Al paso del tiempo el destino me llevó por otros derroteros,
me alejé de ese lugar y de esas personas durante más diez años, pero un día sentí
la necesidad terrible de saber qué había pasado con el Rojo, me agobiaba la
extraña inquietud de conocer qué había pasado
con mi amigo el Rojo y quería cerrar este expediente de mi vida, por lo que me decidí
ir en su búsqueda.
Como imaginaba, las cosas habían cambiado mucho.
En lo que era la pequeña miscelánea hoy se ubica una enorme
tienda de abarrotes que es atendida por numerosos empleados.
Sentí tristeza, nostalgia y ganas de marcharme de inmediato,
pero me venció la curiosidad y con el pretexto de comprar una tarjeta para
teléfono le pregunté a la bella mujer que atendía la caja si conoció al señor
Penchito “El Rojo”, que había tenido una pequeña miscelánea en este mismo
lugar.
Debo confesar que cuando estuve cerca de aquella mujer sentí
un pequeño escalofrío porque ella le daba un parecido a la mujer de la
fotografía que alguna vez me mostró Penchito, pero evidentemente no podía
tratarse de la misma por el tiempo transcurrido, tampoco podía tratarse de su
hija porque Penchito mencionó que la mujer que lo traicionó, siempre se negó a
tener hijos con él y además, la joven de la caja tenía rasgos de algunas
mujeres de una zona de Oaxaca, donde hay criollitas que son esbeltas, de
estatura mediana, de tez clara, cabello negro y largo, cintura pequeña y
temperamento agradable.
-Sí, lo conocí. Me contestó. Yo soy su viuda.

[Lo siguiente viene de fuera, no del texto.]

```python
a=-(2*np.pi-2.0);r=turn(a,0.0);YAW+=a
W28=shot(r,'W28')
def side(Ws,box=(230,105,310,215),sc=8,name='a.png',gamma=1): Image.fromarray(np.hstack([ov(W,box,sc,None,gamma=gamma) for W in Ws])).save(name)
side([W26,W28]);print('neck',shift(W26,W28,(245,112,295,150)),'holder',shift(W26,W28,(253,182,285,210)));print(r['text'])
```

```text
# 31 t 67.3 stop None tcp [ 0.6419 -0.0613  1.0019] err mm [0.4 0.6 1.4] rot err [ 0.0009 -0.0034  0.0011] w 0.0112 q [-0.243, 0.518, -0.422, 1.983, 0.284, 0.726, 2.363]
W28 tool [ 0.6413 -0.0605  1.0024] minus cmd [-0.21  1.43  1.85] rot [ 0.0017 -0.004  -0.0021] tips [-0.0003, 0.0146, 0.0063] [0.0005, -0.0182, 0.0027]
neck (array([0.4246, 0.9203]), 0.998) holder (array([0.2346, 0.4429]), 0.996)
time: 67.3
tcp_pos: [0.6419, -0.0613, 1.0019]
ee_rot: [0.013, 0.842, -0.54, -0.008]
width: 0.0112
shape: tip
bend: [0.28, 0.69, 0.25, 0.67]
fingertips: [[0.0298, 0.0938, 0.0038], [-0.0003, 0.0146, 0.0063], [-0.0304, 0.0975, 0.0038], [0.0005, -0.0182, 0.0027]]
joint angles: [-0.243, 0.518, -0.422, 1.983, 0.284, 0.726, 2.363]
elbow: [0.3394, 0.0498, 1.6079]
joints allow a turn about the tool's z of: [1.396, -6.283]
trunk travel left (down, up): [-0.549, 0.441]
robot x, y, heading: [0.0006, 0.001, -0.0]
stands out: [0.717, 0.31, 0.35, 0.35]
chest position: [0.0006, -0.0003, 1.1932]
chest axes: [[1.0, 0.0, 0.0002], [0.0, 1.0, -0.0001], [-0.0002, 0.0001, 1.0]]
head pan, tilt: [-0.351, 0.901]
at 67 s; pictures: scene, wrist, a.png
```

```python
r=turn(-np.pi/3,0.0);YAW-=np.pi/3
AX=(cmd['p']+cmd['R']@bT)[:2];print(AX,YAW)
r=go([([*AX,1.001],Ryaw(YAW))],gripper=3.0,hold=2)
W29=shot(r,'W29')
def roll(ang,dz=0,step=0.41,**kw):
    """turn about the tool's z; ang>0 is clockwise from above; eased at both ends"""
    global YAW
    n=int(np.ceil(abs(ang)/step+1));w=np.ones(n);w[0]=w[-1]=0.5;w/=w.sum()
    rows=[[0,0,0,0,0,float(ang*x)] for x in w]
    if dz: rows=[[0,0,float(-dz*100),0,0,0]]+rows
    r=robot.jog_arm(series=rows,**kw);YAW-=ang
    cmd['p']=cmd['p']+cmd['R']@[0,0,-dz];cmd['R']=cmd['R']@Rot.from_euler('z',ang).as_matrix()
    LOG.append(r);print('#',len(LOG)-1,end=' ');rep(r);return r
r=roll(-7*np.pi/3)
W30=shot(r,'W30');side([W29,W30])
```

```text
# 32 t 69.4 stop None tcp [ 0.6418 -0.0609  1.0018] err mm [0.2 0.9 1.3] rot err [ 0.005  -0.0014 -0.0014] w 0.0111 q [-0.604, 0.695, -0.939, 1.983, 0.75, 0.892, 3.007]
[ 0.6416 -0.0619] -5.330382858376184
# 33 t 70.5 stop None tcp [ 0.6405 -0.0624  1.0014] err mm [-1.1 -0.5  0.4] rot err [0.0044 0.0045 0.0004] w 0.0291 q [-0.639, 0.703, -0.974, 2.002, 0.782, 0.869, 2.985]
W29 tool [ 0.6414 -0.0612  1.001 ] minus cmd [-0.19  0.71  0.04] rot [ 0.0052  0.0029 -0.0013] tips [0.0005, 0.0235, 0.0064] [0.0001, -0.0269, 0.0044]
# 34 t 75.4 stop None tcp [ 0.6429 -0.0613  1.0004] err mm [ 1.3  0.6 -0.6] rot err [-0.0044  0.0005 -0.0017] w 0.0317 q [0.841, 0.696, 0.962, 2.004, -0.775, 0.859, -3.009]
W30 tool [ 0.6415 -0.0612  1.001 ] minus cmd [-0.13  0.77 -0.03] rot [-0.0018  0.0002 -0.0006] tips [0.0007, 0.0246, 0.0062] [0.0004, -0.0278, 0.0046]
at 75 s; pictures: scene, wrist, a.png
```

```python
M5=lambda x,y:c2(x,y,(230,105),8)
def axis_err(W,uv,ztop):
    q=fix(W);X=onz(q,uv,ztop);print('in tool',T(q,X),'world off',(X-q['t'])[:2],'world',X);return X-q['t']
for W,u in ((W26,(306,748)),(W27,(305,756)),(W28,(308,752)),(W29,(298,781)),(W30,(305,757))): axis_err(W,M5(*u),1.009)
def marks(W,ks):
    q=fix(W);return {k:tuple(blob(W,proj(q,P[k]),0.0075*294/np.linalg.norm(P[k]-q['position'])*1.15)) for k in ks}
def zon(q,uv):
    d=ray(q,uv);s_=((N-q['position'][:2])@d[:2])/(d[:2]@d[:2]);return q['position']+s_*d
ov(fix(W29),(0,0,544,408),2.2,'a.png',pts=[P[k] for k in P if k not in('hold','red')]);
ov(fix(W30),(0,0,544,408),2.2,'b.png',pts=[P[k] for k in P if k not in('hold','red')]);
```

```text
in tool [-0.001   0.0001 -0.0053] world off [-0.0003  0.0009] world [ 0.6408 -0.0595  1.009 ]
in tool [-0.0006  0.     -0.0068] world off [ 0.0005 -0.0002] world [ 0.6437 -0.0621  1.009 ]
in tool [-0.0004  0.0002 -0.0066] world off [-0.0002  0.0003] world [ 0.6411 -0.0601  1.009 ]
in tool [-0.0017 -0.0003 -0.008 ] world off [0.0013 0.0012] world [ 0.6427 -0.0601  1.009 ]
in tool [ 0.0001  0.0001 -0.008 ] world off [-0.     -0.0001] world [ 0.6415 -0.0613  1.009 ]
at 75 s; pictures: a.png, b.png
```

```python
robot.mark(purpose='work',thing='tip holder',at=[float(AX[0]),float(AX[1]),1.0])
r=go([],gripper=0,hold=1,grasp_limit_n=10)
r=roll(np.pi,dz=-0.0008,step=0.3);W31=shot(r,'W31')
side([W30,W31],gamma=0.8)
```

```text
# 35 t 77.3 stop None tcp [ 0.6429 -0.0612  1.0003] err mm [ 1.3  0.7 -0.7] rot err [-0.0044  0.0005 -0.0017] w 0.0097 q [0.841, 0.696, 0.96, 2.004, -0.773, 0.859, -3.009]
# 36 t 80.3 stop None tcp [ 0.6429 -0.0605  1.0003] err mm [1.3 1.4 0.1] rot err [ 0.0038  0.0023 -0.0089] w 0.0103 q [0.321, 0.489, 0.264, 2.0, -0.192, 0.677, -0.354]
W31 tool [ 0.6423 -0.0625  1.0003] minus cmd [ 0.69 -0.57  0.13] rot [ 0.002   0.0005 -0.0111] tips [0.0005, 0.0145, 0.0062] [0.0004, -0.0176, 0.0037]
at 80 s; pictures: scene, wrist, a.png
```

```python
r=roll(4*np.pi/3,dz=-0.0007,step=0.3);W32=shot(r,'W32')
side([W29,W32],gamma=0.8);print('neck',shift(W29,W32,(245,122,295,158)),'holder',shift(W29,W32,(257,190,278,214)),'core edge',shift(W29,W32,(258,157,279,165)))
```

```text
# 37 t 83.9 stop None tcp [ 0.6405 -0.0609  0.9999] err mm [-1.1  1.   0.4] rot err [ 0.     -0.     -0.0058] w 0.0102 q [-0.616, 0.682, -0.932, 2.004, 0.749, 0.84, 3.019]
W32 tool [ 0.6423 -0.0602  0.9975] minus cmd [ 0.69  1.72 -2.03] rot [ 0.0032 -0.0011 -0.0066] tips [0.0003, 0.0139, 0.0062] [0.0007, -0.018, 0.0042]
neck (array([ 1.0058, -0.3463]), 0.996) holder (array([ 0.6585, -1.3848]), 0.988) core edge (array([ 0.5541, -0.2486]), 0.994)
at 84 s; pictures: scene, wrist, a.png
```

Me quedé perplejo por la noticia y la señora continuó: -Penchito
murió el año pasado. Era muy bueno. Yo llegué aquí hace diez años, buscando
trabajo sin tener donde dormir ni qué comer y él me dio todo lo que tengo en la
vida.
En ese momento, un niño como de diez años con el vivo rostro
de Penchito, con su frente despejada, su nariz aguileña y su prominente
barbilla ingresó de la parte trasera de la tienda, llevando entre las manos un juguete, era un carrito de bomberos, para decirle a la señora, -mamá,
dice Chabela que la nena no se deja cambiar. –Dile que la cambie como sea porque
se les va a hacer tarde, le indicó.
La joven mujer, que tendría unos 28 años, continuó: -Procreamos
dos hijos. ¿Usted conoció a mi marido?
-Sí, le dije. Fuimos buenos amigos, hasta que me alejé por
razones de trabajo. La señora hizo un gesto de consentimiento y se quedó
callada, momento que aproveché para preguntarle si tenía noticias de El Rojo,
un perro cojo que había rescatado Penchito de la carretera.
-Sí, era un perro muy inteligente, me contestó. Murió de
tristeza a la semana de que falleció mi marido. Por ahí tengo varios cachorros
porque era un perro muy travieso. Y sonríe.
Agradecí a la joven señora por sus respuestas y me alejé con
rapidez. No quise saber nada más.
Hasta esa parte era suficiente para cerrar este expediente.